When it comes to operational, third normal form approaches, too many database models today have very low levels of business veracity. This is because current IT trends work against incorporating too much truth inside the entity-relationship diagram. Instead, development teams center on the finished product and excessively worry about describing a solution rather than describing the actual organization.
Developers and managers pressure database designers to create models that align with the development-focused solution over the option of doing an accurate job expressing the business data. This causes models to be "lite" versions of the business rules surrounding the solution space rather than describing the organization in a head-on fashion.

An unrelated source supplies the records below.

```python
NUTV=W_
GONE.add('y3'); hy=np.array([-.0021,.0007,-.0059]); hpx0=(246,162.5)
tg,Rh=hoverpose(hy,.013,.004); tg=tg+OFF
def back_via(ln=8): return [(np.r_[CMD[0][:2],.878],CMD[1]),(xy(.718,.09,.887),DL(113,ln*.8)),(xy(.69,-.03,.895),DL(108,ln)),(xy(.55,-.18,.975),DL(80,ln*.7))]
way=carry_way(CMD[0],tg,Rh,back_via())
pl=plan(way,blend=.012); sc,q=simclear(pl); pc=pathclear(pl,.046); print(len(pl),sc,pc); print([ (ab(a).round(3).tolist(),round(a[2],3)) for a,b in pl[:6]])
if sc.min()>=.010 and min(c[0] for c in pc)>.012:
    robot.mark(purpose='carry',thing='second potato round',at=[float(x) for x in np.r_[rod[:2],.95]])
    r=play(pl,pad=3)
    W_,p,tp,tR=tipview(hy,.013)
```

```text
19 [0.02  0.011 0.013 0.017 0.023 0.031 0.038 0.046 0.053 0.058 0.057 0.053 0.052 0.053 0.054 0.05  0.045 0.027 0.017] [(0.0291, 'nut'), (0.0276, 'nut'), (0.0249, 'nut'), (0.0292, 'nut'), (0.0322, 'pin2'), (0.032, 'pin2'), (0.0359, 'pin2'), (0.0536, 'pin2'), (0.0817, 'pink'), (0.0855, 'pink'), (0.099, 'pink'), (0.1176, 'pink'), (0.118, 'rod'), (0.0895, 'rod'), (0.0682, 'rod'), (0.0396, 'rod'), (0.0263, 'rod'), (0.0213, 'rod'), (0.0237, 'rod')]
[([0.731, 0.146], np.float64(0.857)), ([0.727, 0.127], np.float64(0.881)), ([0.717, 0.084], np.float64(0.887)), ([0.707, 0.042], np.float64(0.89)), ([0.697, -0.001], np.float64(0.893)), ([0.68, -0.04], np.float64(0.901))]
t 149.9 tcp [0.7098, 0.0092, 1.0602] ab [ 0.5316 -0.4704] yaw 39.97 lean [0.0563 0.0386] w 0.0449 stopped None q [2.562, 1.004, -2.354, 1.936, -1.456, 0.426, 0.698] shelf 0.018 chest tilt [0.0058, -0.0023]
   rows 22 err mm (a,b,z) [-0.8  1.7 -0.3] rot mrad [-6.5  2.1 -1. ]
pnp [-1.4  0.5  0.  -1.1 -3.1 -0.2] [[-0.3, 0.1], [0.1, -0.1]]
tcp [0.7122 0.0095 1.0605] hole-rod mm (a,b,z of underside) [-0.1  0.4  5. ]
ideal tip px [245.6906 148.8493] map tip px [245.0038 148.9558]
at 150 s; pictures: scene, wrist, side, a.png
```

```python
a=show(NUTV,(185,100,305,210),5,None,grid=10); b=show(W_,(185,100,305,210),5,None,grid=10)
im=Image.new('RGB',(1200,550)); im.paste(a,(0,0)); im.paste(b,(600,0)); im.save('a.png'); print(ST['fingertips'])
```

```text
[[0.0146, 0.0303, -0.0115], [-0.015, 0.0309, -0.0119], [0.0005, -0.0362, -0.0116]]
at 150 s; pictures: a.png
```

One item marking this business-rule-depletion is the use of surrogate keys across most entities within the design. By heavily relying on surrogates, the business items that identify objects become lost - they may possibly be listed, at most, as candidate keys, but nothing more. As well, models fortified with surrogate keys often have virtually every entity defined as a strong entity, whereas existence dependencies, more often than not, are undocumented. This lack of weak entities dismisses the possibility of expressing subtleties such as: Customers needing to exist before their Customer Address, or Orders needing to exist before their Order Lines, and so forth.
There are times and places where the interactions expressed by these associative business rules are truly important. It would be unusual, if not irrational, for a business to establish an Order Line before an Order is considered. Such a circumstance is indeed putting the data cart before the object horse. However, today it seems more important to have a data model not riddled with ungainly composite keys than for the data model to drive the order whereby objects may be created.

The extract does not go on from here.